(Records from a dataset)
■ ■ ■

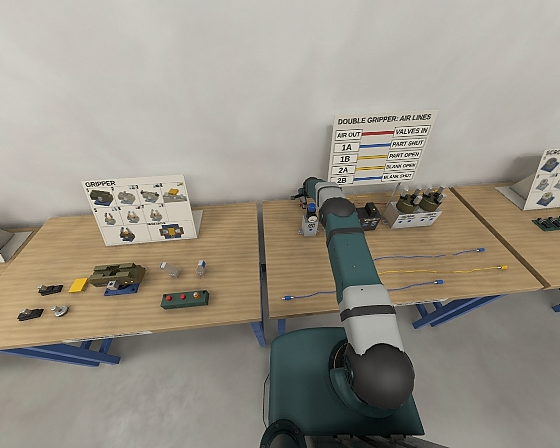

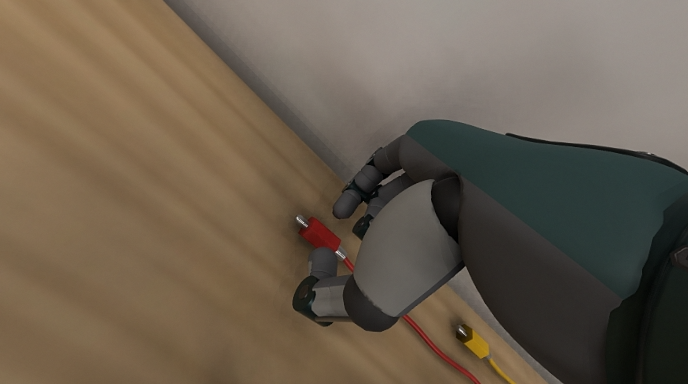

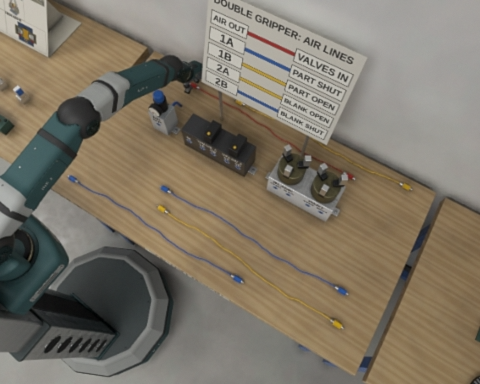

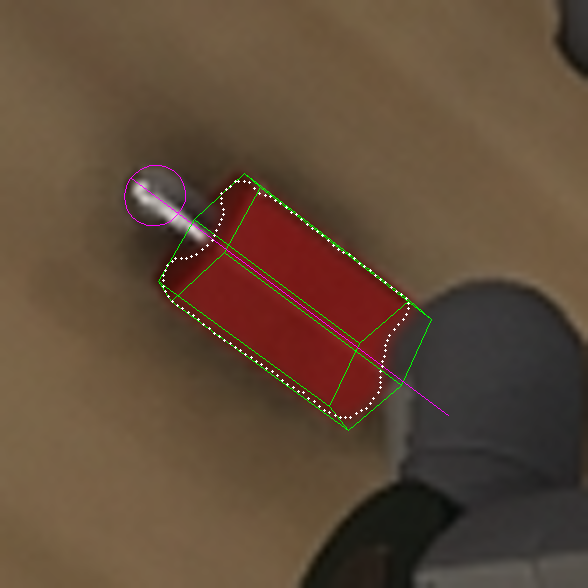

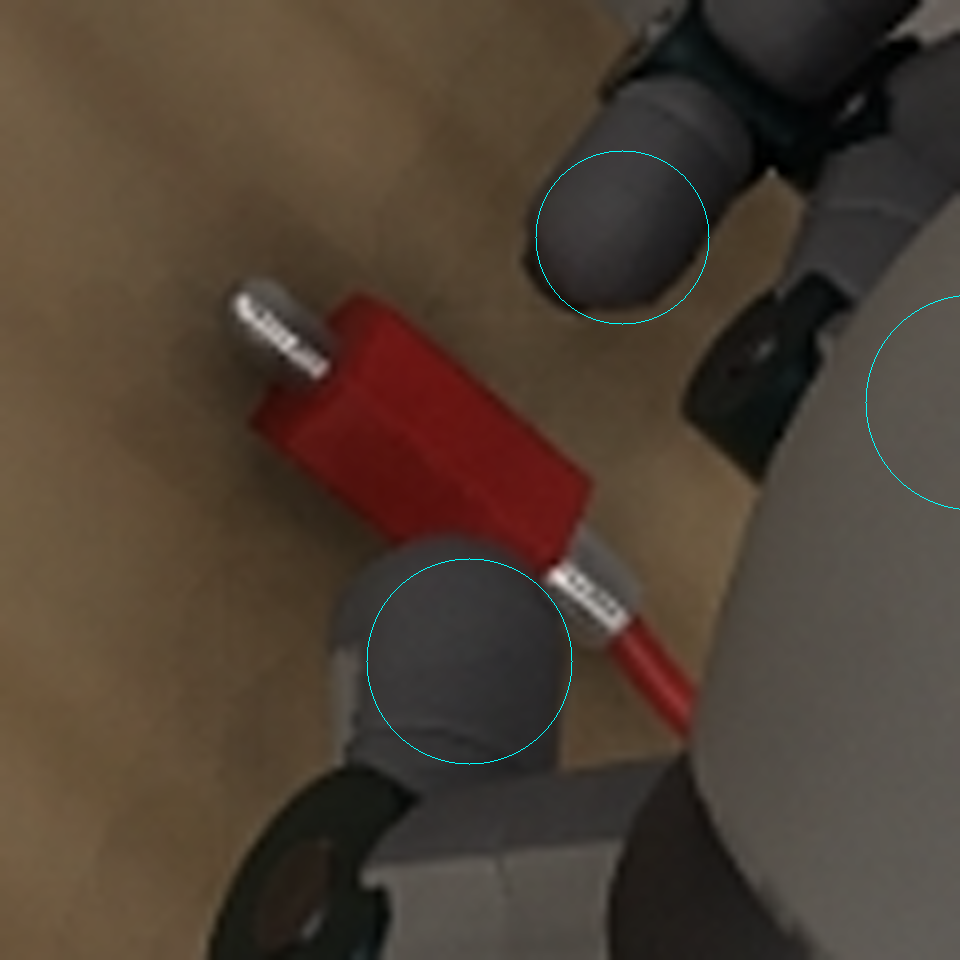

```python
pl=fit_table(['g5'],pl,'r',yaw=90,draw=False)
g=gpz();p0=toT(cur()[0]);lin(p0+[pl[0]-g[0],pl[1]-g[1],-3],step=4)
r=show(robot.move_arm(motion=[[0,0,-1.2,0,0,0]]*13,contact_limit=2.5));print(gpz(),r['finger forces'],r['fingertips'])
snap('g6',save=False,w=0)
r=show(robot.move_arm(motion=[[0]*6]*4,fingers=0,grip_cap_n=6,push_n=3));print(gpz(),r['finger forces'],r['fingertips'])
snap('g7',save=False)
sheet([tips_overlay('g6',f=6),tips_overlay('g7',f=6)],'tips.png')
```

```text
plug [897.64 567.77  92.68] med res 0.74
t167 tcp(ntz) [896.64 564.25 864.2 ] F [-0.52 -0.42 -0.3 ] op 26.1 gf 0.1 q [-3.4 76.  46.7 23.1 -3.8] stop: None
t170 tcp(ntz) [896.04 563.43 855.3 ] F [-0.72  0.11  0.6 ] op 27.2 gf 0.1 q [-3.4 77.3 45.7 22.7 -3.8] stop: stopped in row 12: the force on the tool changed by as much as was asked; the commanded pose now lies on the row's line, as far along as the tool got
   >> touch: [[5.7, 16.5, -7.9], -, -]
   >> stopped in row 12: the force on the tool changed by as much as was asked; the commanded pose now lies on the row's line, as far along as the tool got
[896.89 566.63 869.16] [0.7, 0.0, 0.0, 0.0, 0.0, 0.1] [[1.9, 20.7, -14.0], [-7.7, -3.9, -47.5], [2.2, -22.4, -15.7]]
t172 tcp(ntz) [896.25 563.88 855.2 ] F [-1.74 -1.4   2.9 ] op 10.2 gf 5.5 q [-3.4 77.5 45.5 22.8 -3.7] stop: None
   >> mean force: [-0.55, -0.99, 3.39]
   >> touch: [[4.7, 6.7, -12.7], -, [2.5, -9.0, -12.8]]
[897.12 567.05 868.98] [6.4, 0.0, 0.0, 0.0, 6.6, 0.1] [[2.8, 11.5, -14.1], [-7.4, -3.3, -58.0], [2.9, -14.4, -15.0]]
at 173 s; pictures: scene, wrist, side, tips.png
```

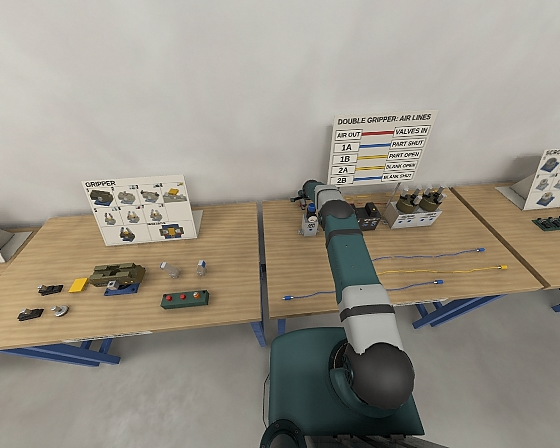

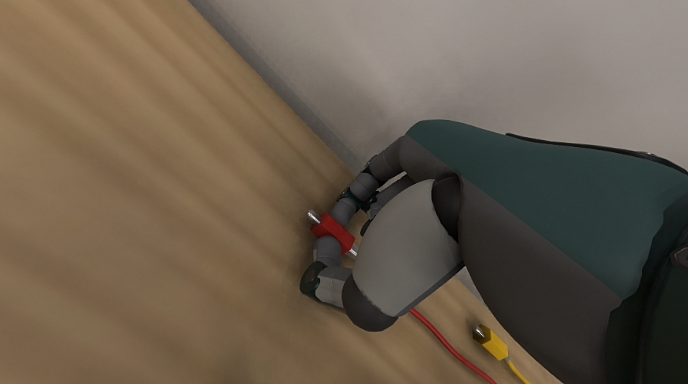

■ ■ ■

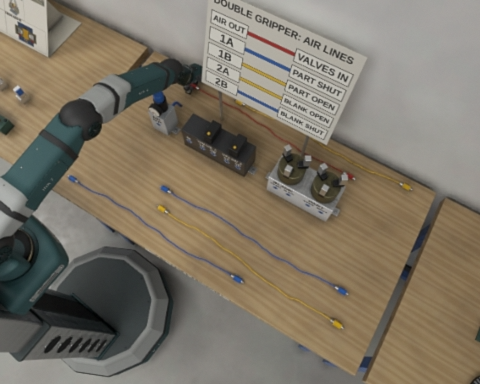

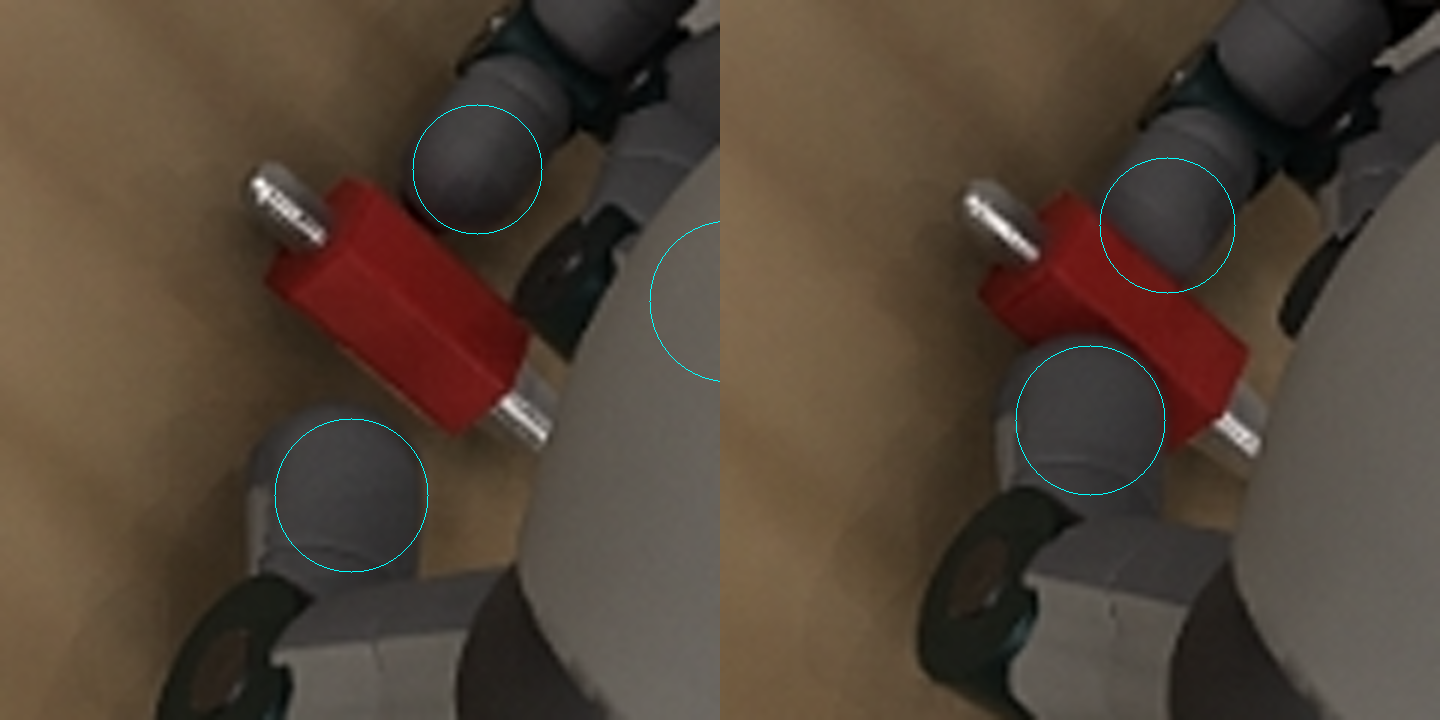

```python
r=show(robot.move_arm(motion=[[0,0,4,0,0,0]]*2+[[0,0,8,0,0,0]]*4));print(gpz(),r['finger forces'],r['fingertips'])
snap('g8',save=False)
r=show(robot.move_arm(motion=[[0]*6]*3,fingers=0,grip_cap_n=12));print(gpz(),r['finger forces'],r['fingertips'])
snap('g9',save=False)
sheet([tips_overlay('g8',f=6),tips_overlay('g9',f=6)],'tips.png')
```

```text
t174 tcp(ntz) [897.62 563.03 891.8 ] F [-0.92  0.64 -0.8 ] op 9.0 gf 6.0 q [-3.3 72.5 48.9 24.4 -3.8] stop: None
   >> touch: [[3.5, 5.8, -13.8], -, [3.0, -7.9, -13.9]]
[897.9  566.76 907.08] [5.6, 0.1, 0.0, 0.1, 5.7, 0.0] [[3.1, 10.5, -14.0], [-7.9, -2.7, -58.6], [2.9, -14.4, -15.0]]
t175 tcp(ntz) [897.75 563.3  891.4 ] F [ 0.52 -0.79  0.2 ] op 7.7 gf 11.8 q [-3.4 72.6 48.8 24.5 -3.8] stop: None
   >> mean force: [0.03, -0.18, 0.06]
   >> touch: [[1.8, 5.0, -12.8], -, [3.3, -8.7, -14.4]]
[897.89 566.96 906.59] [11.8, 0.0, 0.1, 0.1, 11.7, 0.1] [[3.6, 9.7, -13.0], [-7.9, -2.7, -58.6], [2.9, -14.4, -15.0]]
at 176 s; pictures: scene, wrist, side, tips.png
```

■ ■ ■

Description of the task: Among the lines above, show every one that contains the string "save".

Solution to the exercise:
snap('g6',save=False,w=0)
snap('g7',save=False)
snap('g8',save=False)
snap('g9',save=False)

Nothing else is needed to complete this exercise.